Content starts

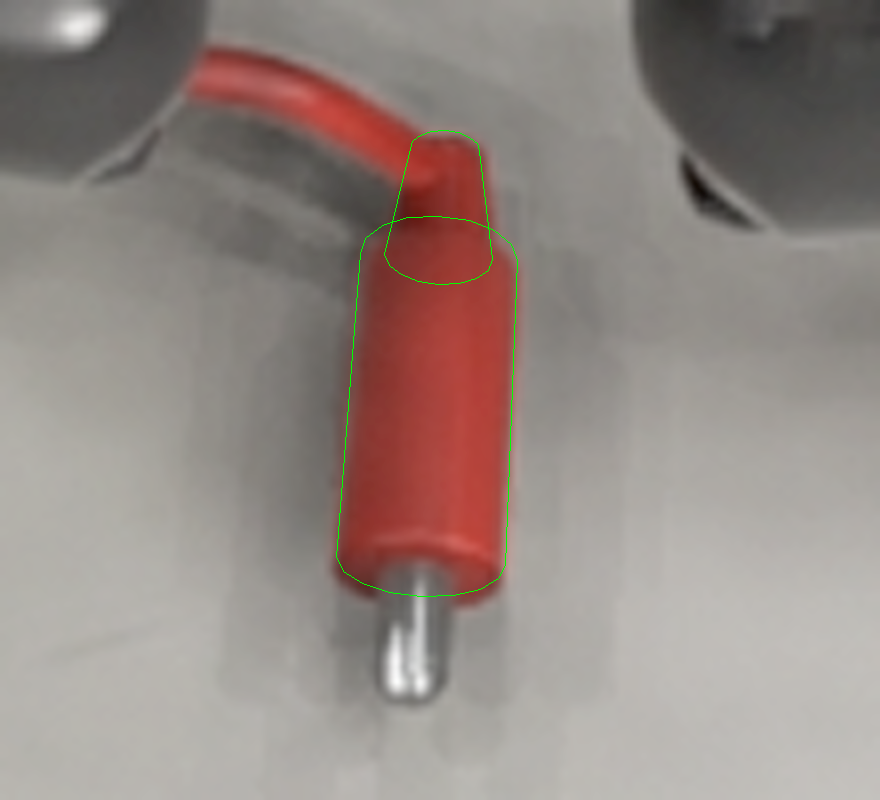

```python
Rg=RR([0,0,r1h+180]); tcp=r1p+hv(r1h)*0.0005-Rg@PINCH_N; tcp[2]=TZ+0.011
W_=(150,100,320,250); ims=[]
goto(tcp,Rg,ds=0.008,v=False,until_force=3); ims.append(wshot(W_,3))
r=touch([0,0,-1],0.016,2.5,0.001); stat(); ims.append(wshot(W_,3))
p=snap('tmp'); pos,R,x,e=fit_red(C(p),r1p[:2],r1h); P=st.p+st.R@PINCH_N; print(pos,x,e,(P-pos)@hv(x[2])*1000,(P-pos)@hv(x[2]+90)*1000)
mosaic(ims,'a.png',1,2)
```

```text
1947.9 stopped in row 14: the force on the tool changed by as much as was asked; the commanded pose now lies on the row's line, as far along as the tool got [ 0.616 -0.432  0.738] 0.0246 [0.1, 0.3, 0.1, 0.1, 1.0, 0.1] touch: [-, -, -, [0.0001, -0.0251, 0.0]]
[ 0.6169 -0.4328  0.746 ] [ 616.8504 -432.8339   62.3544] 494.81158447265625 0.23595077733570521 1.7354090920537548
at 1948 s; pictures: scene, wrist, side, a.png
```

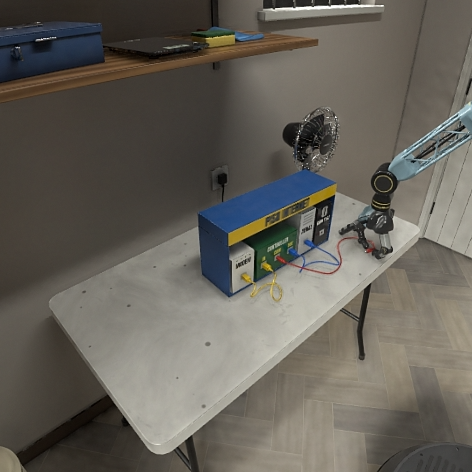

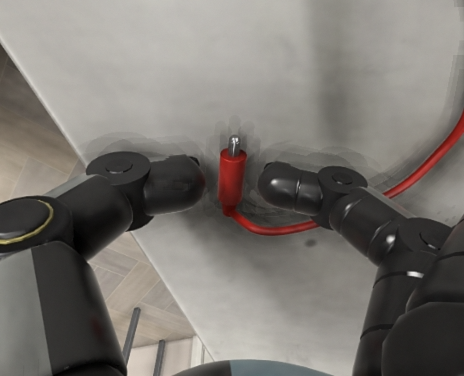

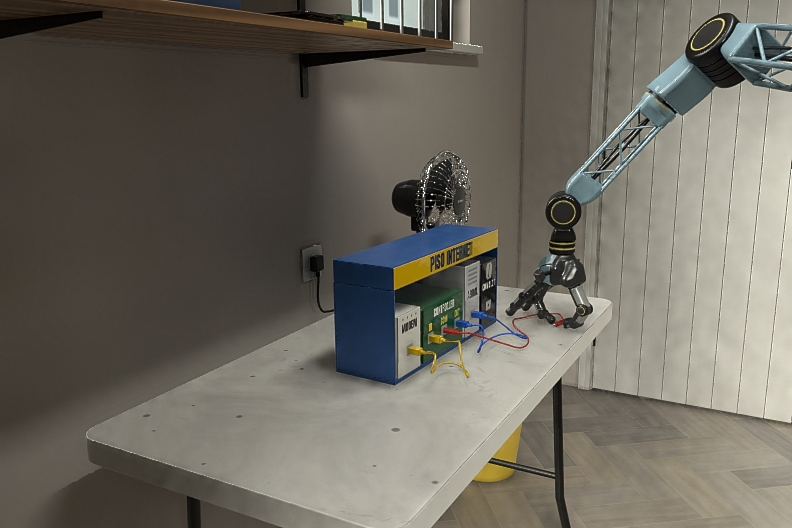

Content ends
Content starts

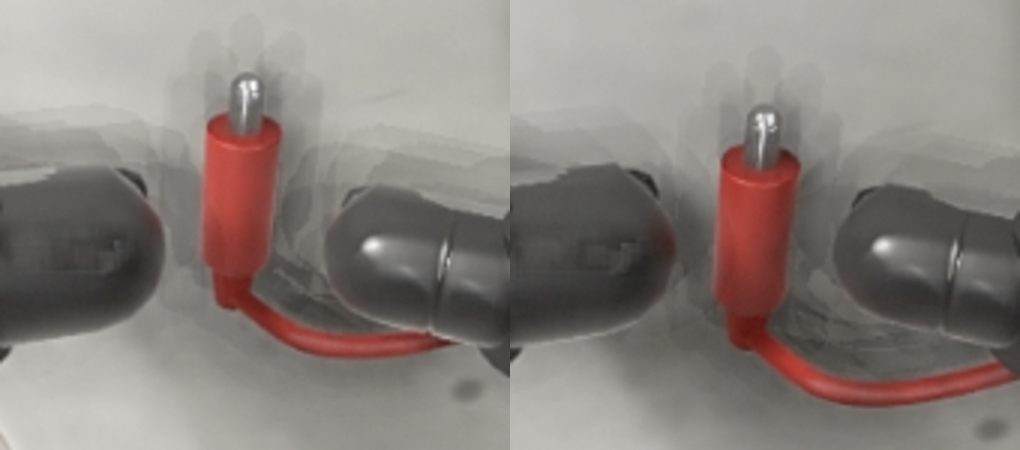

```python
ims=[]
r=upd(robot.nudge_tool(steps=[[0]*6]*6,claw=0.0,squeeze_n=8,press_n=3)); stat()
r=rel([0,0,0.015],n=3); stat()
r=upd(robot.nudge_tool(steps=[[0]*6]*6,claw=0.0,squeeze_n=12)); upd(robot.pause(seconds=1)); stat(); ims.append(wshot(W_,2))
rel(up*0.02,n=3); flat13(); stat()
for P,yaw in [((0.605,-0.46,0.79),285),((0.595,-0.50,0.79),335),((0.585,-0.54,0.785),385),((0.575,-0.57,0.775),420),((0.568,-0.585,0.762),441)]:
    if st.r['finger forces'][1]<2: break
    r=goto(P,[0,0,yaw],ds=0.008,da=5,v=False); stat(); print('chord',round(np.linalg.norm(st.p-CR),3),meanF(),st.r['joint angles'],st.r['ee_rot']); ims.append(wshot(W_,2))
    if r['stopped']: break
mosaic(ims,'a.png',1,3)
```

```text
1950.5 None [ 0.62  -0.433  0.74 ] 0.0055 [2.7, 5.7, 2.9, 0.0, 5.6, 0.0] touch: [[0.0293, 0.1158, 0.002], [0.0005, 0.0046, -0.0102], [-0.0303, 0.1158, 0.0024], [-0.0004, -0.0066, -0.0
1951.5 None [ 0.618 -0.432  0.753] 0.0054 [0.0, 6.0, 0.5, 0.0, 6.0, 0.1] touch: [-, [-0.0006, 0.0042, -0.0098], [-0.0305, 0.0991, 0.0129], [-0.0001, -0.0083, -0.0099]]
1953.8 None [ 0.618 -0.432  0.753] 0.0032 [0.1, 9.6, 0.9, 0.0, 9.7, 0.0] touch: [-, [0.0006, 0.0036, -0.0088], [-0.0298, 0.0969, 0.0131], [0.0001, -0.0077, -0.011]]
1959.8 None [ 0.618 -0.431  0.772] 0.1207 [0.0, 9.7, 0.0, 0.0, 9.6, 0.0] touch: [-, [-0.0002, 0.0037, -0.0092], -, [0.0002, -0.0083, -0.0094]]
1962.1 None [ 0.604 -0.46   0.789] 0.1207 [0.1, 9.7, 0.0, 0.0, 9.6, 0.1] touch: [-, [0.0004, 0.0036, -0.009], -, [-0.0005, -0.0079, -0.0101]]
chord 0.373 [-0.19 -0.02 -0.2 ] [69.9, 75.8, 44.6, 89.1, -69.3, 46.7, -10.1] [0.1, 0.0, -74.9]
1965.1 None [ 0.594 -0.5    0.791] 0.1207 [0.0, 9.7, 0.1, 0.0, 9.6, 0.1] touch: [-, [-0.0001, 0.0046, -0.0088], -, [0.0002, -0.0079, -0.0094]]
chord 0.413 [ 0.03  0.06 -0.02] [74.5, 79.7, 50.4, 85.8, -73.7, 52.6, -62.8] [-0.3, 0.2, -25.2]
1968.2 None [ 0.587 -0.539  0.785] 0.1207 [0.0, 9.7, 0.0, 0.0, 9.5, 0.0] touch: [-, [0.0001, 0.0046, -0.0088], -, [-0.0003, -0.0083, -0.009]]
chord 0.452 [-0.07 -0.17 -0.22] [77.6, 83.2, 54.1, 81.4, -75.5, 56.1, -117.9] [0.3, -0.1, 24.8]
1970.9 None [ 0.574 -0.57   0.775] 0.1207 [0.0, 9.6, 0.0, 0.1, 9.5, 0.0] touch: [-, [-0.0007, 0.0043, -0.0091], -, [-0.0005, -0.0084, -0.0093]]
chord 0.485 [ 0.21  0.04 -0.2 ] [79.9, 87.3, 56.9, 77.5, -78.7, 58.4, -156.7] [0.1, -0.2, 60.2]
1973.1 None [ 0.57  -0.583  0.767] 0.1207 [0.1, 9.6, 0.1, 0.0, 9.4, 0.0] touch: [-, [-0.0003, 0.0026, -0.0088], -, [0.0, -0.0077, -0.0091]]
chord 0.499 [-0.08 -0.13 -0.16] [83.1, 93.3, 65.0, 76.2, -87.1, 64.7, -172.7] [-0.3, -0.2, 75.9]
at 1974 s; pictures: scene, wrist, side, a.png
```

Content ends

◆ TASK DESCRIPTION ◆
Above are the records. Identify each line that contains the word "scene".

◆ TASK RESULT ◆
at 1948 s; pictures: scene, wrist, side, a.png
at 1974 s; pictures: scene, wrist, side, a.png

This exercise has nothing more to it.